Right. Naruto was the son of Namikaze-san, the previous prime minister, and would naturally know his father's mentor. But somehow the idea of the annoying jerk she knew from camp running around in the prime minister's mansion refused to make sense, even though she'd seen him there on television sometimes during national holidays.

"My cousin Mariko was reading that series last year," Sasuke said, looking down at his plate as if talking to his salad. "It's girly trash -- stupid nonsense about a princess in disguise and magical horses and rainbow fairies and idiotic things like that. They solve all their problems with the power of friendship instead of fighting. It's disgusting."

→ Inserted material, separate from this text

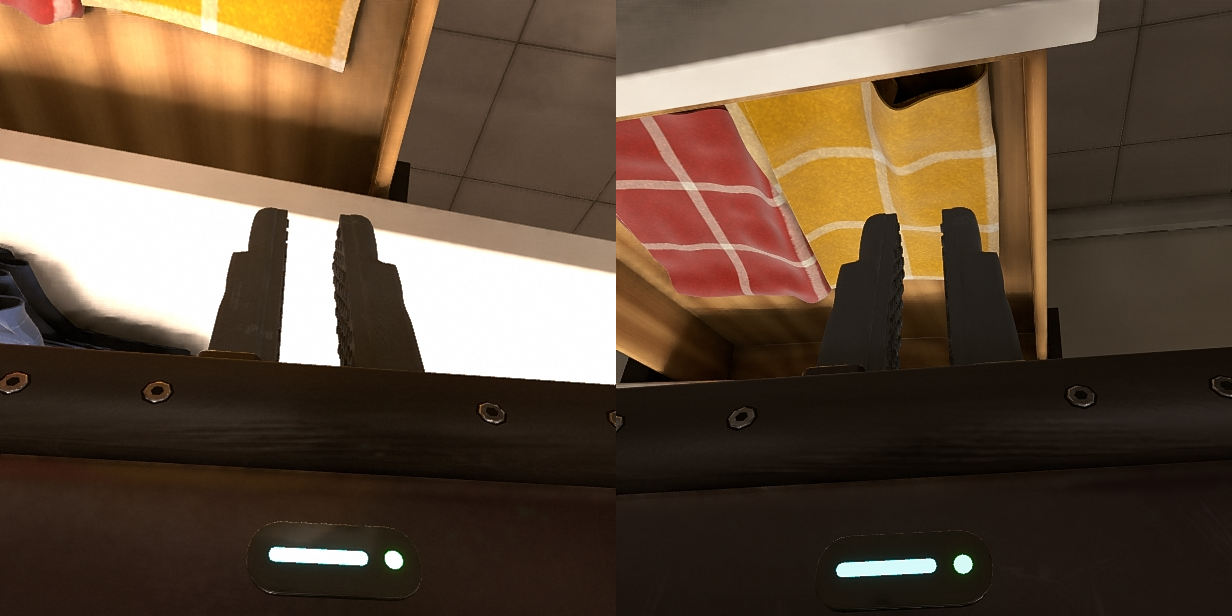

"Hey! There's nothing wrong with friendship!" Naruto said, waving his spoon in Sasuke's face. "If more people tried to be friends instead of being jerks, the world would be a lot better place. I bet if a magical rainbow fairy came here right now, she'd have to cast a spell on you because you're an enemy of happiness!"

"I'd like to see a magical rainbow fairy deal with real problems, like war and terrorists and people dying," Sasuke snapped, glaring at Naruto like he wished he could set people on fire with his eyes.

Sakura's hand tightened on the spine of her book. Why were they here? Why couldn't they leave her in peace?

"If you don't make friends with people, they'll just keep on fighting and hurting you forever!" Naruto said. "That's what my dad said, and he was right. We made peace with Wind Country, and now all the people who had to run away from the borderlands have gone home and--"

"I won't make friends with the bastards who killed my parents!" Sasuke shouted, and lunged for Naruto.

Sakura hit them both with her book.

"Shut up! Shut up or go away and leave me alone! I don't care about your parents, I don't care about the war, I don't care about any of it! Just shut up and let me eat breakfast!"

She expected them to leave, but instead they rubbed their heads and settled down to eat, occasionally shooting evil glances toward each other. After a while, Naruto started talking about the day's planned activity -- a giant, camp-wide scavenger hunt -- and Sasuke joined in without even calling him names.

Iruka-san assigned the three of them as a team. Somehow, Sakura wasn't surprised.

She was surprised when they won. And when the boys kept hanging around, until days became weeks, weeks became a month, and then suddenly summer was over. They never stopped fighting, but after a while Sakura got used to the arguments. It helped that both Naruto and Sasuke had a healthy respect for her aim with a heavy object. And somewhere along the line, without her quite noticing, the two biggest jerks she knew turned into her best friends.

---------------

Next summer, Ino got sick with mononucleosis and couldn't go to camp. Sakura never even thought of staying home.